RIO – Desde o mês passado, o governo do Camboja retira famílias afetadas pelo vírus HIV e pela Aids de suas casas e as leva para uma comunidade conhecida como Tuol Sambo, nas redondezas da capital do país do Sudeste Asiático, Phnom Penh. Só na semana passada, 20 novas famílias de Borei Keila chegaram à “colônia da Aids”, como moradores chamam o local.

A mudança despertou a indignação de grupos de direitos humanos, que disseram que as condições em Tuol Sambo não têm sequer o padrão de hospedagem de emergência, e que o isolamento dessas pessoas serviria para estigmatizar ainda mais os afetados pelo HIV.

– Ao aglomerar pessoas com o vírus em alojamentos de segunda-classe, longe de unidades médicas, serviços de suporte e empregos, o governo criou, de fato, uma colônia da Aids – disse à CNN Shiba Phurailatpam, da organização Pessoas Vivendo com HIV.

O grupo Human Rights Watch enviou, na segunda-feira, ao primeiro-ministro cambojano, Samdech Hun Sen, e ao ministro da Saúde, Mam Bunheng, um carta assinada por mais de 100 organizações globais que lutam pela justiça social e por questões relativas ao HIV.

“Nós estamos profundamente perturbados com a atitude das autoridades do Camboja de criar essa colônia da Aids em Tuol Sambo”, diz a carta. “Tuol Sambo é longe de empregos, instalações médicas e serviços de suporte que estão disponíveis para os moradores de Borei Keila”, acrescentou o documento.

De acordo com a carta, famílias afetadas pelo vírus estão sendo removidas para casas que não são seguras, onde não há água potável. Ao mesmo tempo, perto da colônia, organizações sem fins lucrativos estão ajudando na construção de casas de tijolos para outras famílias sem teto, e sem HIV.

O documento não deixa de citar o reconhecimento internacional recebido pelo governo cambojano no que se refere ao tratamento e ao apoio a portadores do HIV, mas chama o deslocamento para Tuol Sambo de “discriminatório” e “ameaçador à vida” das pessoas cujos sistemas imunológicos estão comprometidos.

Segundo ativistas de direitos humanos, o despejo das famílias foi feito apesar dos repetidos apelos ao governo, inclusive das Nações Unidas.

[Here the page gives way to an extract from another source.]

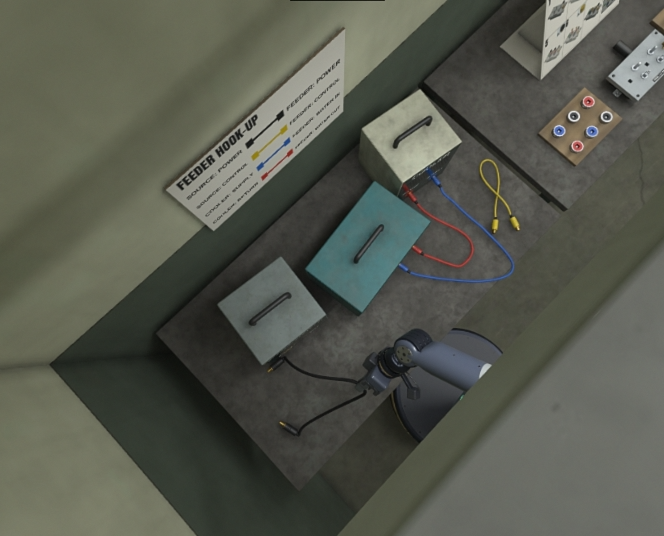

Relatórios reunidos pela ONU mostram que a presença do HIV está diminuindo no país asiático. Em 2008, cerca de 67.200 adultos e 3.800 crianças conviviam com o vírus. No entanto, a possibilidade de uma epidemia ainda existe, segundo a Unaids.

A maioria das pessoas realocadas pelo governo cambojano trabalhava como diarista, motorista de moto-táxi, costureira e arrumadeira, informou o grupo de direitos humanos. Segundo os ativistas, as famílias deslocadas têm pouca perspectiva de conseguir um emprego em Tuol Sambo.

Autoridades do governo disseram ao “The Phnom Penh Post” estar cientes dos problemas na colônia e que medidas estão sendo tomadas para melhorar as condições no local.

– Estamos tentando encontrar água limpa para eles – contou um funcionário do governo de Phnom Penh. – Eles não vão mais enfrentar dificuldades em ter remédios, porque nós cedemos uma casa onde o hospital Centro da Esperança possa funcionar, o que melhoraria a saúde dos moradores da vila – concluiu.

A missão do Centro da Esperança é providenciar atendimento médico gratuito para os pobres. Mas Gerlinda Lucas, diretora do gerenciamento de fundos, disse ao “Post” que o hospital não tem intenção de abrir uma clínica permanente em Tuol Sambo, apesar de continuar com o sistema móvel de serviço clínico já existente.

Algumas famílias remanejadas se sentiram aliviadas de deixar uma vizinhança onde proprietários de terra se recusavam a alugar o espaço para elas. Mas os cambojanos estão preocupados com a segurança na nova colônia, depois que ladrões perfuraram as paredes de metal da casa de um dos moradores.

– Não me sinto seguro aqui porque nossas casas não são fortes – contou Chheang Toma ao “Post”.